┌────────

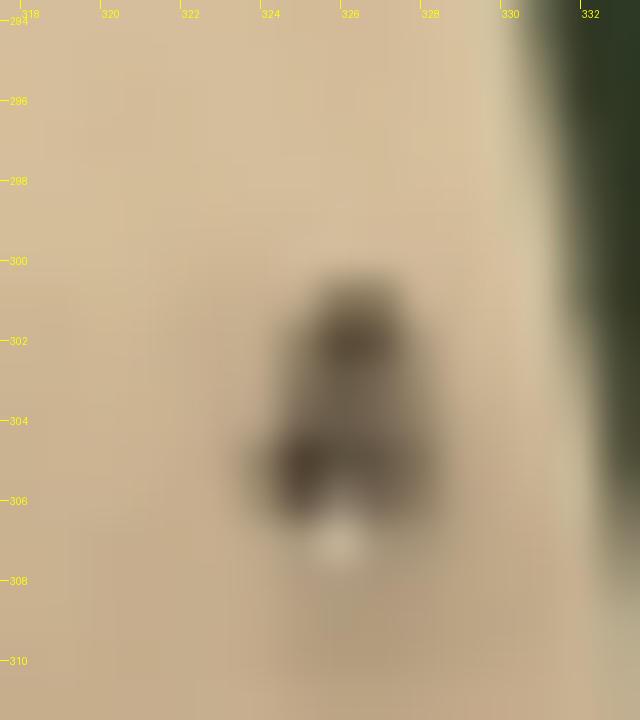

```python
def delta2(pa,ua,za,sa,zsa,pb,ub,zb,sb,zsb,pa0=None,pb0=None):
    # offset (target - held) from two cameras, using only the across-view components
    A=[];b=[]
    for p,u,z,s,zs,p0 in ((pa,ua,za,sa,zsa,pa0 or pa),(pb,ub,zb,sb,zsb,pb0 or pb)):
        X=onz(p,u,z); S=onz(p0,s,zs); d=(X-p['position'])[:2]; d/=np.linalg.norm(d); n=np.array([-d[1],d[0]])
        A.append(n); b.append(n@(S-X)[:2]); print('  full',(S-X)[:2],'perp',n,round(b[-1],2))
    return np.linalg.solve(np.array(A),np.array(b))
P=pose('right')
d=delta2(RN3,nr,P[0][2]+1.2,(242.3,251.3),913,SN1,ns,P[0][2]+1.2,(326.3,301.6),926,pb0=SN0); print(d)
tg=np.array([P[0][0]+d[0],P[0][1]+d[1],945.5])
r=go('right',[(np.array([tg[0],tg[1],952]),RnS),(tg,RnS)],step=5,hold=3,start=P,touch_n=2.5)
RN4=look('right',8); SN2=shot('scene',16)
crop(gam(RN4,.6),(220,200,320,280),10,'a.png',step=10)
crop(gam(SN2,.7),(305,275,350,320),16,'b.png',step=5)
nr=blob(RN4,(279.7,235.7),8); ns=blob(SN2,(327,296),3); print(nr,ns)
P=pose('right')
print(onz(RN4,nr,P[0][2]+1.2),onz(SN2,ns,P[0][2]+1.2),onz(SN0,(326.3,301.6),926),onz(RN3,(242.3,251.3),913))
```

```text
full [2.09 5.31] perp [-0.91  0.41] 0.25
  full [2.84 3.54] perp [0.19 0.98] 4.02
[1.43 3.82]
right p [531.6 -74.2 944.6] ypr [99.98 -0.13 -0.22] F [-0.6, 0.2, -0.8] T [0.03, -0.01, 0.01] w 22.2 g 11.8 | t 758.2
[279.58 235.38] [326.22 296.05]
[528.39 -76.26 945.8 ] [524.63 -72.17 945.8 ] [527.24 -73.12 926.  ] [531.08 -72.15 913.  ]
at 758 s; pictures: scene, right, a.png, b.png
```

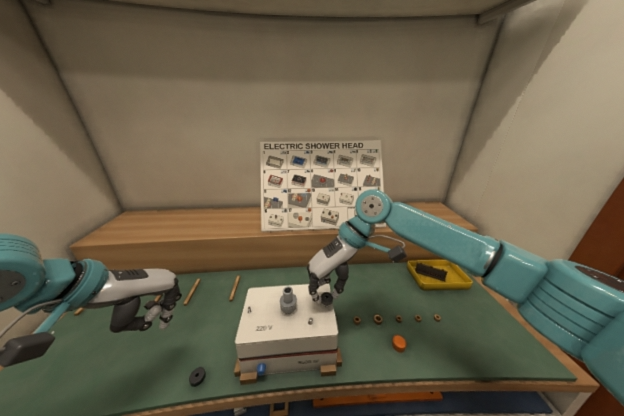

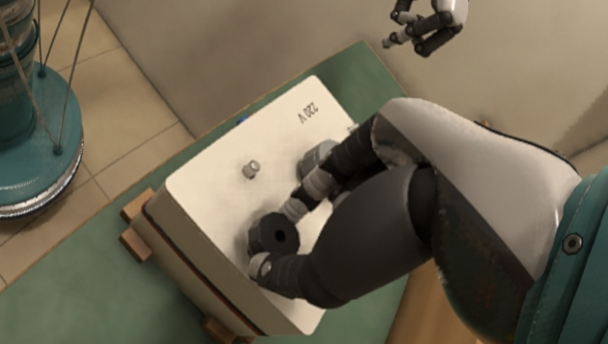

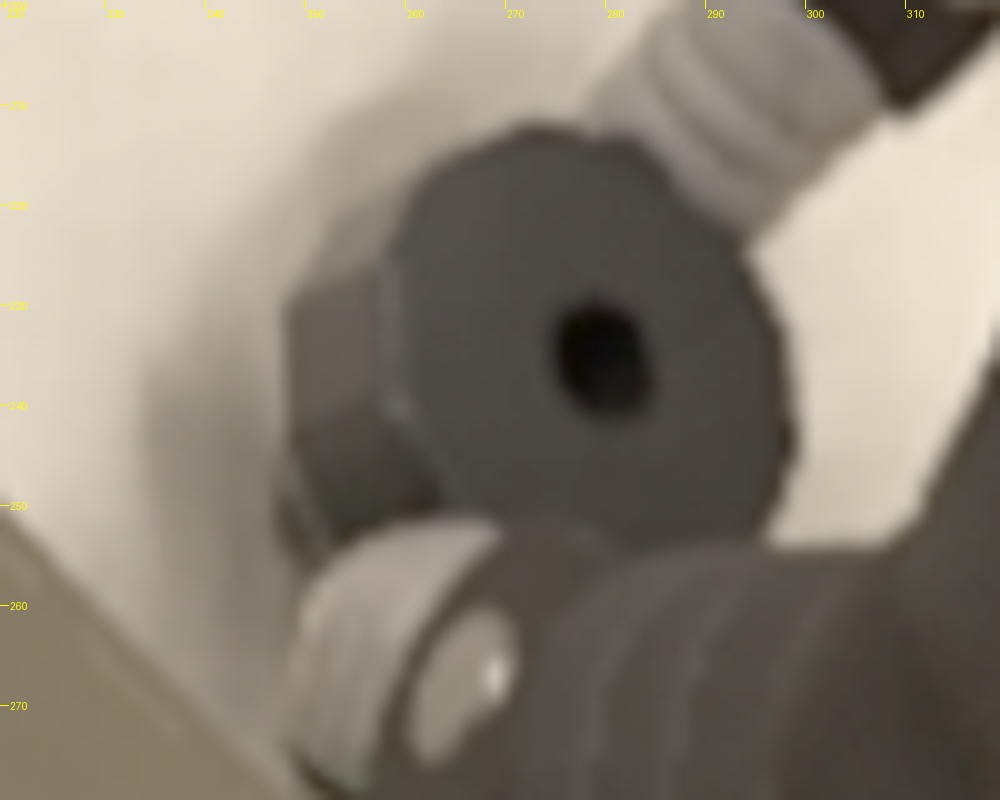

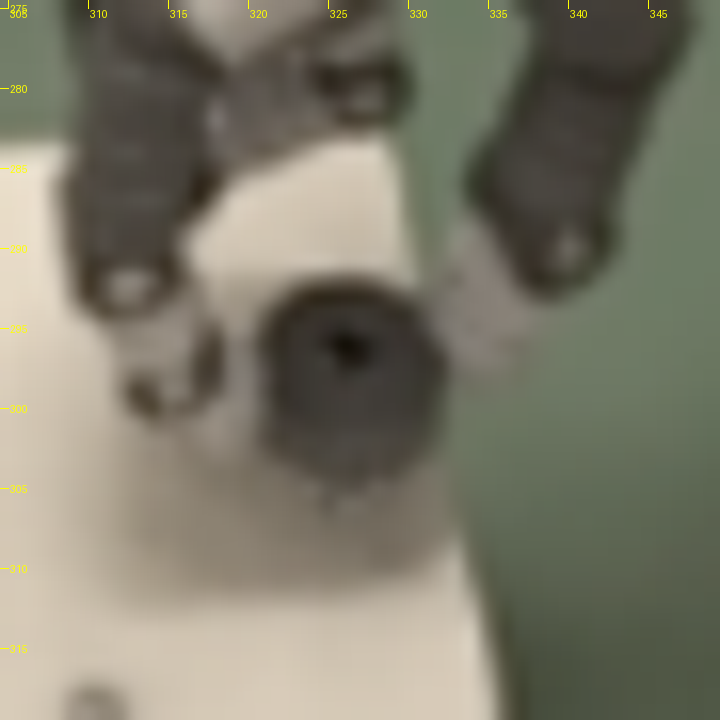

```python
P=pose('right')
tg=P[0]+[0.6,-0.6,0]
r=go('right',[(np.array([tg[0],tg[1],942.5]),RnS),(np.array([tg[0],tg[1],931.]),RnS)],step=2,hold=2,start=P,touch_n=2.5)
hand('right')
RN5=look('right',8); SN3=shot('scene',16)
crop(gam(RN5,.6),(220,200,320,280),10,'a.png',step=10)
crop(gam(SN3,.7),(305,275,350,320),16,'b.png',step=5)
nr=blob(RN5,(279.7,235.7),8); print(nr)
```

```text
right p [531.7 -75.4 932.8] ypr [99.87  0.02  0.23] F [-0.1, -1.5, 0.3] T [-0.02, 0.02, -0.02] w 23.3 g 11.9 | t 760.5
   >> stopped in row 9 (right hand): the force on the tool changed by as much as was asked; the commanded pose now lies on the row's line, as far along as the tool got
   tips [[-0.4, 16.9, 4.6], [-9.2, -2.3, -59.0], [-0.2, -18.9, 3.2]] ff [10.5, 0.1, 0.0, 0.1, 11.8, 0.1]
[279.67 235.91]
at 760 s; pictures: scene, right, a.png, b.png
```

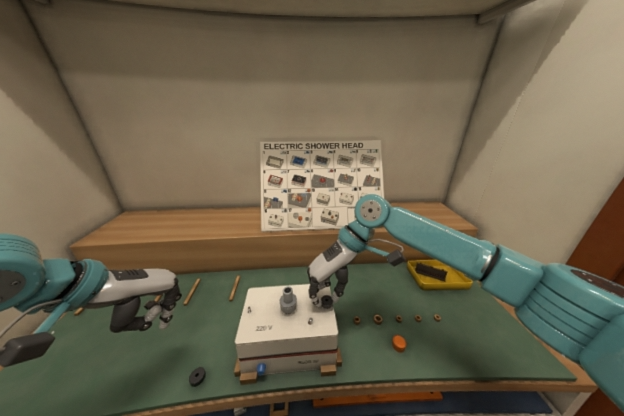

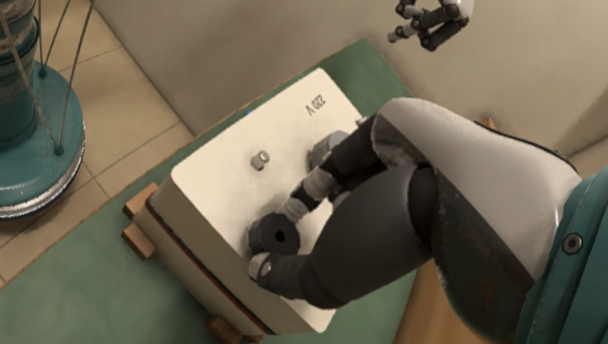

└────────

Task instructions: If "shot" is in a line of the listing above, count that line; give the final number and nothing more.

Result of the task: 2